Of all the top prospects in football right now, Benfica's Darwin Nunez is among the most sought-after. The 22-year-old Uruguayan striker is the top scorer in Portugal, with 26 league goals to his name at the time of writing. He's also found the net consistently in the Champions League, scoring against Barcelona, Bayern Munich, Liverpool and Ajax. Only five players - Karim Benzema, Robert Lewandowski, Mohamed Salah, Sebastien Haller and Christopher Nkunku - have scored more in Europe's elite club competition this season.
Unsurprisingly with this form, Nunez is attracting interest from a number of top clubs, including Liverpool and Manchester United. Does he have what it takes to make that step up? And can he do it this summer? Here, we will analyse his game in an attempt to answer those questions.
Nunez is the type of striker who doesn't involve himself much in build-up play, and who doesn't offer much when he does get involved. He can seem a bit unsure of himself when receiving with his back to goal, sometimes needing a couple of touches to secure the ball, and he rarely goes looking for the ball between the lines. In short, he is at his best when his teammates build the attack up into the final third, or release him directly into space behind defences.
He is explosively quick and excellent in one-v-ones.
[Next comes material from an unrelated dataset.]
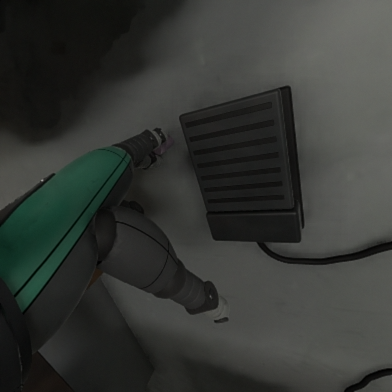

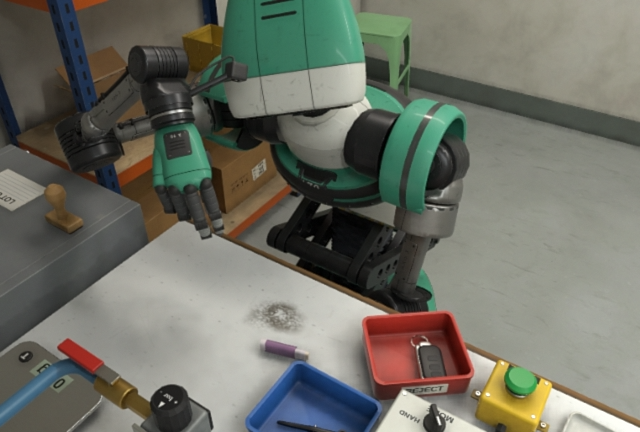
On the counter-attack, he has a tendency to peel wide left to get isolated against a defender near the touchline (see below). In these situations, where there is space to exploit, Nunez is almost impossible to stop. He can simply knock the ball past the defender and accelerate away.
Likewise, when the opponent tries to play a high line or set offside traps, he is a threat in behind. He plays mostly on the shoulder of the last man, sometimes even wandering offside before checking back just as the ball is about to be played (see below). In truth, he can give most defenders a head start and still get there before them, simply through his incredible pace.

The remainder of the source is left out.